Different types of financial fraud explained

There are many different ways fraudsters can use financial data and stolen property to commit financial fraud. Various online methods such as phishing and malware can give them access to passwords and account numbers, and more traditional techniques such as pickpocketing or stealing discarded documents can lead to card or account fraud.

Here, we look at some of the most common types of fraud, explaining what they mean and how you can avoid becoming a victim.

Identity theft and fraud

Many of the frauds below come about because of identity theft, this is quite simply when someone steals personal details about someone living or dead, such as their bank account number, email account password or copies of their utility bills. This information can then be used to commit identity fraud, where criminals impersonate someone using the stolen information to obtain financial services or access existing accounts.

Identity theft does not necessarily have to be sophisticated to be effective, it can involve guessing a password, stealing old papers from a recycling bin or searching for personal information on social media networks. Although there are more complex techniques like using malware or false ATMs, this does mean that individuals can take very simple steps to reduce their chances of becoming a victim. You can read more about those steps in this article on avoiding scams.

Facility takeover

Facility takeover is when an existing financial service, such as a bank account or credit card, is taken over by a fraudster using stolen information to pose as the account holder. This could be achieved in a variety of ways such as intercepting a PIN code, resetting a password using security questions or by stealing a credit or debit card.

Facility takeover can often be detected by keeping a close eye on your account activity and investigating any unusual purchases with your bank or card issuer. Your bank’s dedicated fraud team should also be looking for any signs of unusual activity and may even suspend your account if they suspect fraud is taking place.

Application fraud and misuse of facility

Application fraud is usually defined as when an individual uses their own name to apply for a financial product, but uses false information or counterfeit documents in the application. For example, someone might supply fake payslips in their mortgage application to indicate that they earn more than they actually do. Similarly, misuse of facility is when someone opens an account with the intention of using it for fraudulent purposes, e.g. someone who takes out a credit card and does not plan to make repayments.

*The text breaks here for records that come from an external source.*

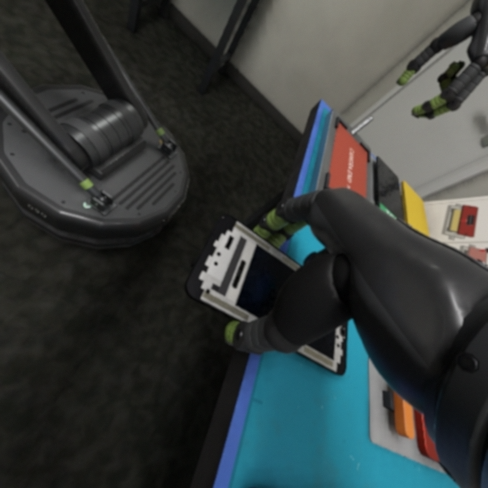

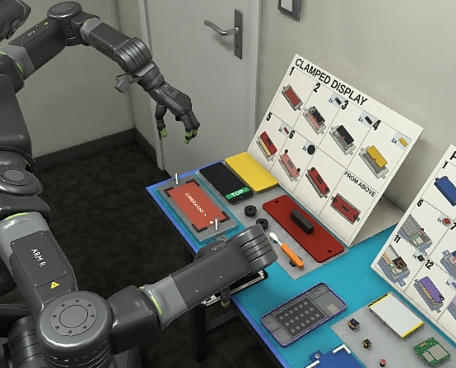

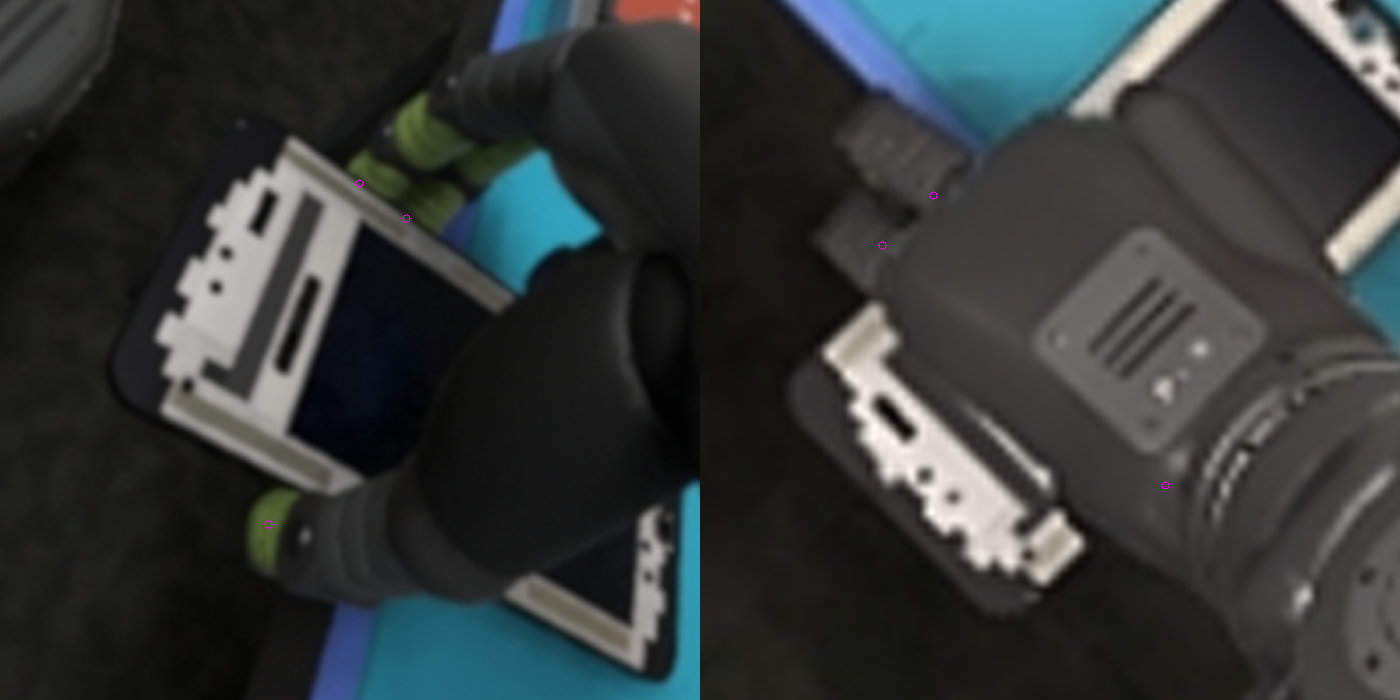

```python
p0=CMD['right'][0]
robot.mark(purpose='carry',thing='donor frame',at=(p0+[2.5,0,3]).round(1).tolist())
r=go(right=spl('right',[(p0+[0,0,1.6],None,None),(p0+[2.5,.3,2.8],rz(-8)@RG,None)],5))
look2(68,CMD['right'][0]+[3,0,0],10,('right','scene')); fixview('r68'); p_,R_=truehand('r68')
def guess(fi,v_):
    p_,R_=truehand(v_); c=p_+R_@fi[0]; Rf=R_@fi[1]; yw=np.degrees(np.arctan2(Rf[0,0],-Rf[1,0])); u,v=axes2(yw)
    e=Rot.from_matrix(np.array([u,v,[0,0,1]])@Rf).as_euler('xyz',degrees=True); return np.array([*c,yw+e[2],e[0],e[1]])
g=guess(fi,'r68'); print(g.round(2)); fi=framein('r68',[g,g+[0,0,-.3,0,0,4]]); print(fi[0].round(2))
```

These two types of fraud can be carried out by individuals under their own name, or by someone who has stolen their identity. This type of activity can be harder to spot, as the victim may have no idea a new account has been opened. It may often come to light when they try to apply for credit and are rejected because of the fraudulent activity now associated with them.

Mandate fraud

If you use direct debits or standing orders, fraudsters might try to pose as the organisation you are making payments to, in order to redirect the money to their own accounts. This could be done through post by sending a fake letter to an individual, informing them that the direct debit payment details need to be updated. In this case, the new bank details would belong to the criminals, rather than the genuine organisation.

The same scam could be carried out by email and text message, and could even involve fraudsters hacking into a bank account to change direct debit details. It could potentially be harder to spot as the payments would not be unusual at first glance, and it may be a few weeks or months before the organisation who should be receiving the money get in touch.

If you do get a request to change direct debit details, you should get in touch with the provider of the service to check that it is a genuine request.